Voilà bientôt trois semaines que la guerre en Ukraine a été déclenchée. Parmi les mesures phares prises par l'Occident en représailles figure la fermeture des espaces aériens. La Russie a répliqué de la même façon.

Quels pays ont fermé leur espace aérien à la Russie ?

Tous les pays membres de l'Union européenne, soit vingt-sept États, ont fermé leur espace aérien à la Russie. À cette liste s'ajoutent des pays proches de l'UE : on retrouve le Royaume-Uni, la Norvège, la Suisse, l'Islande, la Moldavie ou encore l'Albanie. Ailleurs dans le monde, le mouvement n'a été suivi que par deux autres nations : les États-Unis et le Canada.

Cette exclusion de la Russie dans le ciel européen et américain s'est déroulée par étapes : la Pologne et la République tchèque ont été les deux premiers États à prendre cette décision, dès le 25 février, c'est-à-dire le lendemain de l'invasion de l'Ukraine par la Russie. D'autres pays ont fait de même dans les jours qui ont suivi, avec les USA en point final le 2 mars.

La France, elle, a officialisé cette interdiction le 27 février. « La France ferme son espace aérien aux avions et compagnies aériennes russes à compter de ce soir », écrivait Jean-Baptiste Djebbari, le ministre délégué aux Transports. L'accès à la France était de toute façon devenu très compliqué avec la fermeture décidée par les pays voisins pour leur propre espace aérien.

Espace aérien fermé
Une carte partagée par un internaute sur Reddit donne une petite idée de l'exclusion de la Russie. // Source : railker

À quels pays la Russie a-t-elle fermé son espace aérien ?

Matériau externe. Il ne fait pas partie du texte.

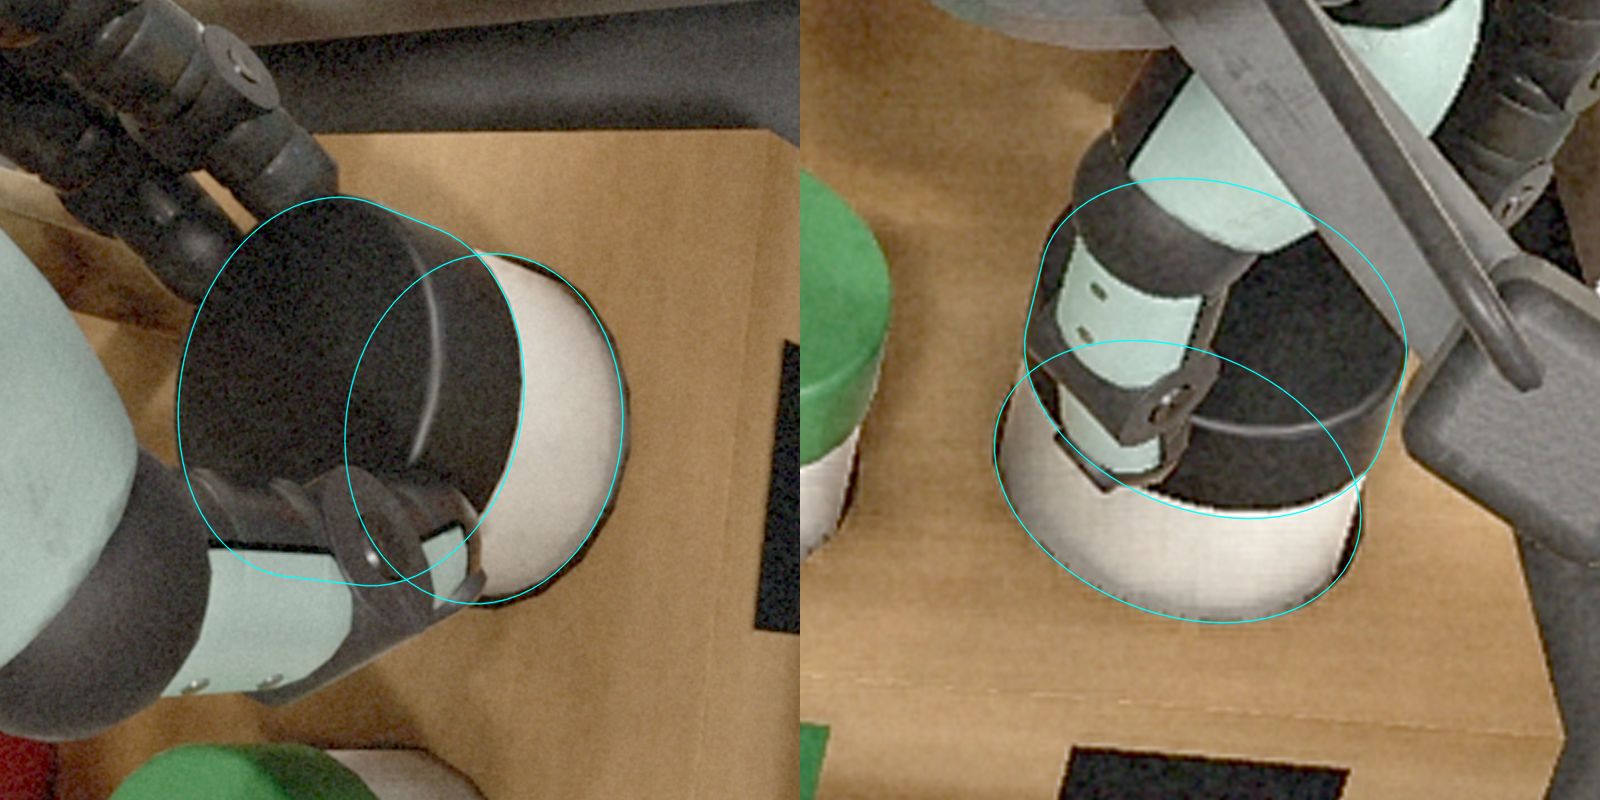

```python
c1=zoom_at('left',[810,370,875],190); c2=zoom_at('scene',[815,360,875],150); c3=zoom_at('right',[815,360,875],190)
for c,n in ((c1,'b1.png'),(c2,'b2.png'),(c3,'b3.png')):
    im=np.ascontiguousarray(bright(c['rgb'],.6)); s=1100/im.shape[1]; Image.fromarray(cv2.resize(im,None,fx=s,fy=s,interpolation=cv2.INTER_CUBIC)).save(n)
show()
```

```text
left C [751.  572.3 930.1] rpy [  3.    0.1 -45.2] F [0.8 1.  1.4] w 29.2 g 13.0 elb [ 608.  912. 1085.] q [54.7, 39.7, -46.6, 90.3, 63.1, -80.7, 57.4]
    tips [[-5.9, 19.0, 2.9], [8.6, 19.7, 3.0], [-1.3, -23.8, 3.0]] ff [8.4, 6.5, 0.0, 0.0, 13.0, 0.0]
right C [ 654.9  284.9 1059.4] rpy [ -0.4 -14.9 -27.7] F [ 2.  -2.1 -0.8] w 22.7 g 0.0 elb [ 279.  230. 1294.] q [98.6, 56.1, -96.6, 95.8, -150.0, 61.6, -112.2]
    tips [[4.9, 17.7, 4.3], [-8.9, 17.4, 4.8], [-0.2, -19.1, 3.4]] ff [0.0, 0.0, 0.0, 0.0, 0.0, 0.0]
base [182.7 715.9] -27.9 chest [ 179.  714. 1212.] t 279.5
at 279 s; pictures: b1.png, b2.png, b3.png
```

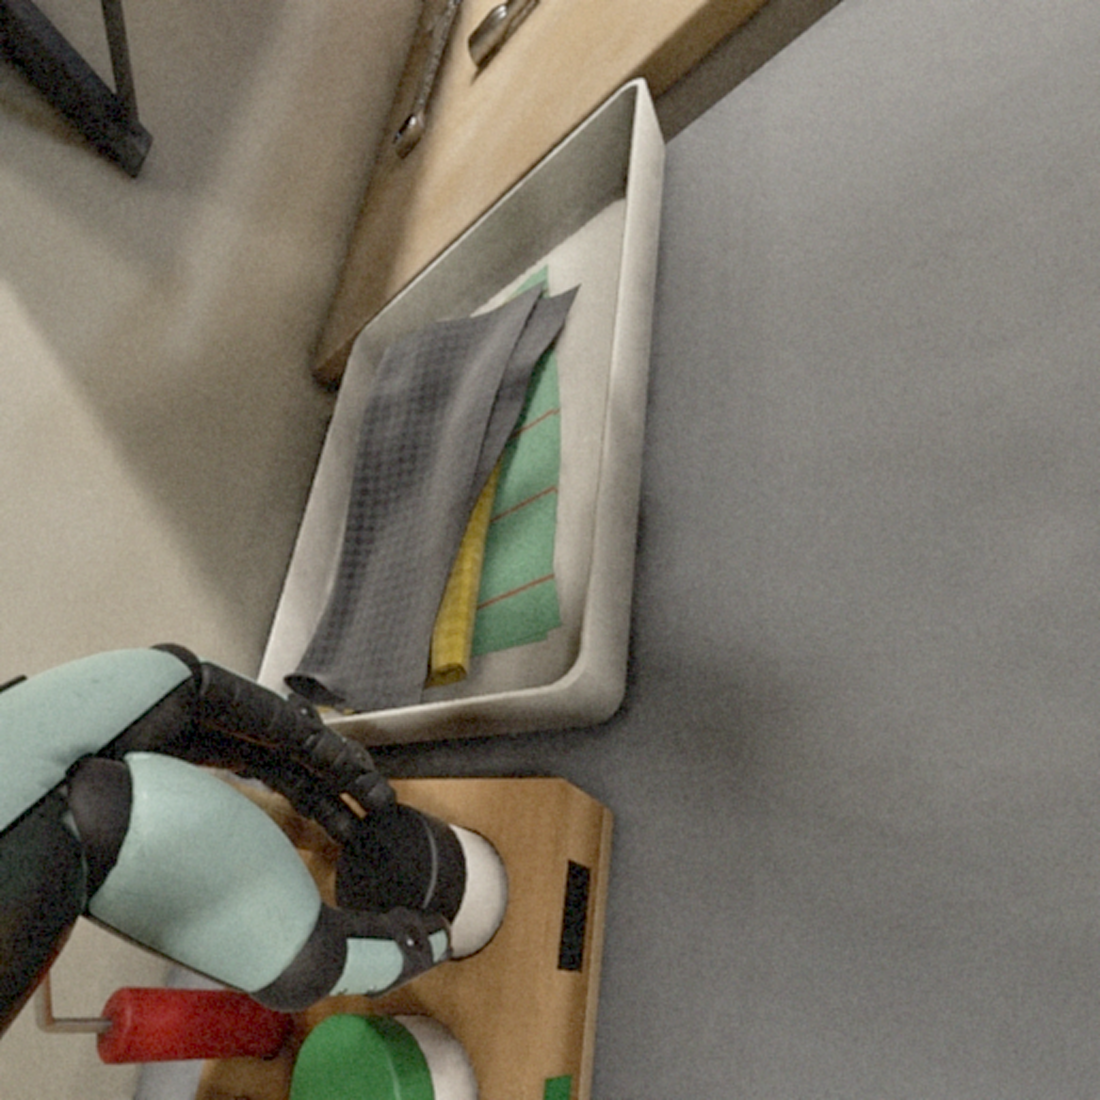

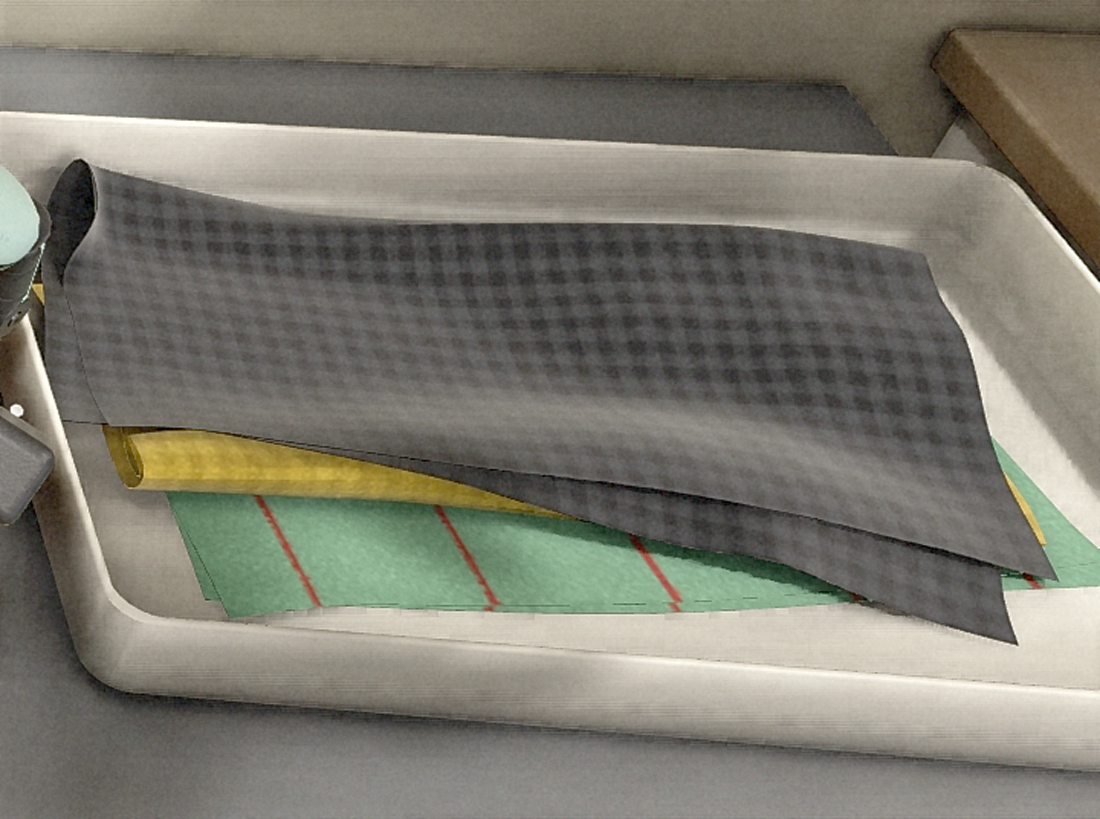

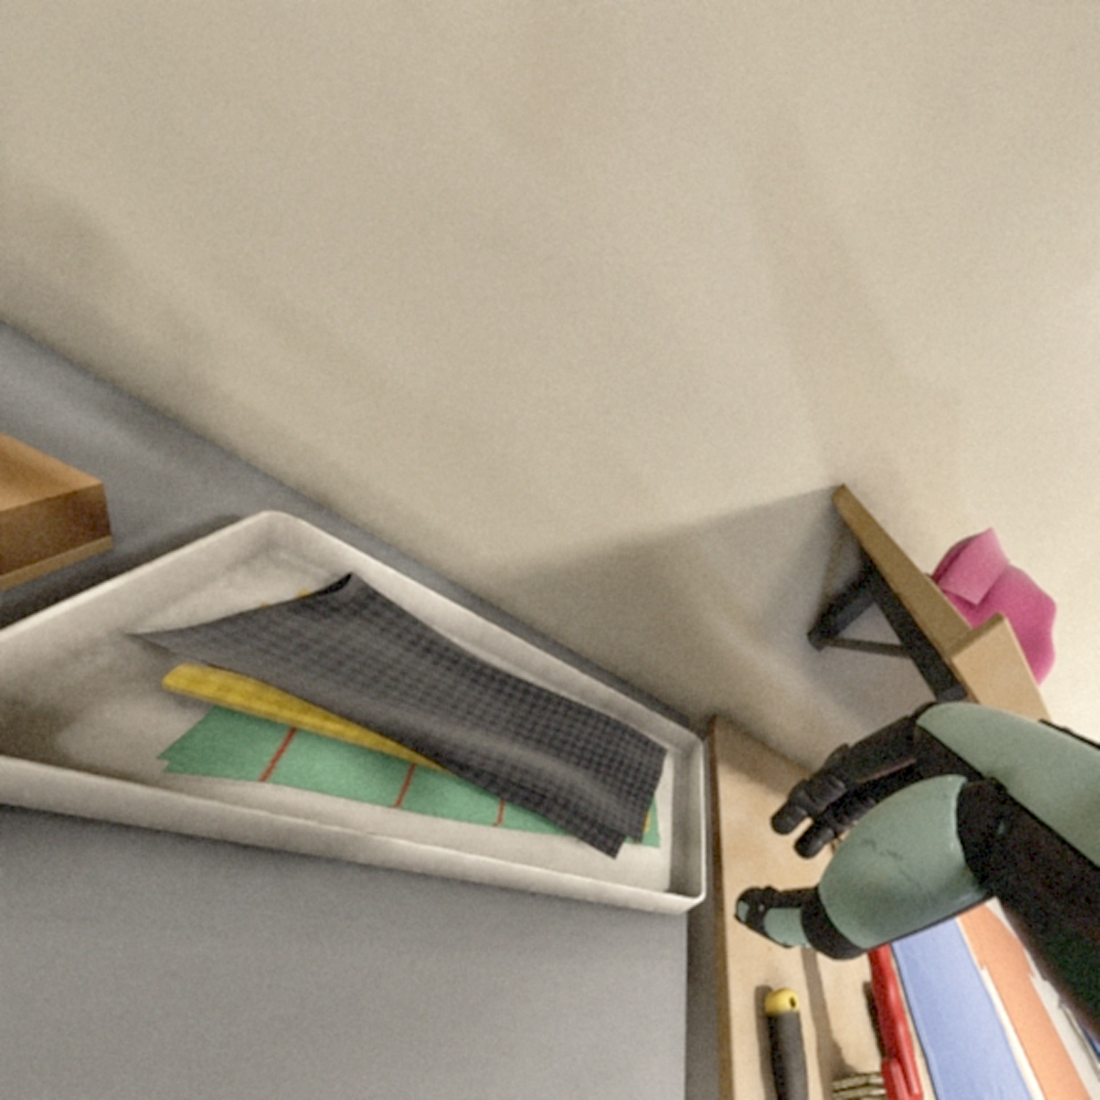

Face aux mesures prises par les Occidentaux dans le secteur aérien, la Russie a répliqué le 28 février en prenant des dispositions en miroir : Rosaviatsia, qui est l'autorité russe en charge de l'aviation civile a prononcé « une restriction des vols des transporteurs aériens de 36 États ». Cela concerne toute l'Union européenne, mais aussi le Canada ou le Royaume-Uni.

Compte tenu de l'immense superficie de la Russie (c'est le plus grand pays du monde, avec une superficie de 17,1 millions de km² et dont la longueur s'étale sur onze fuseaux horaires), la décision prise par Moscou n'est pas du tout anodine. D'autant plus que le pays se trouve géographiquement entre l'Union européenne et certains pays d'Asie de l'Est. 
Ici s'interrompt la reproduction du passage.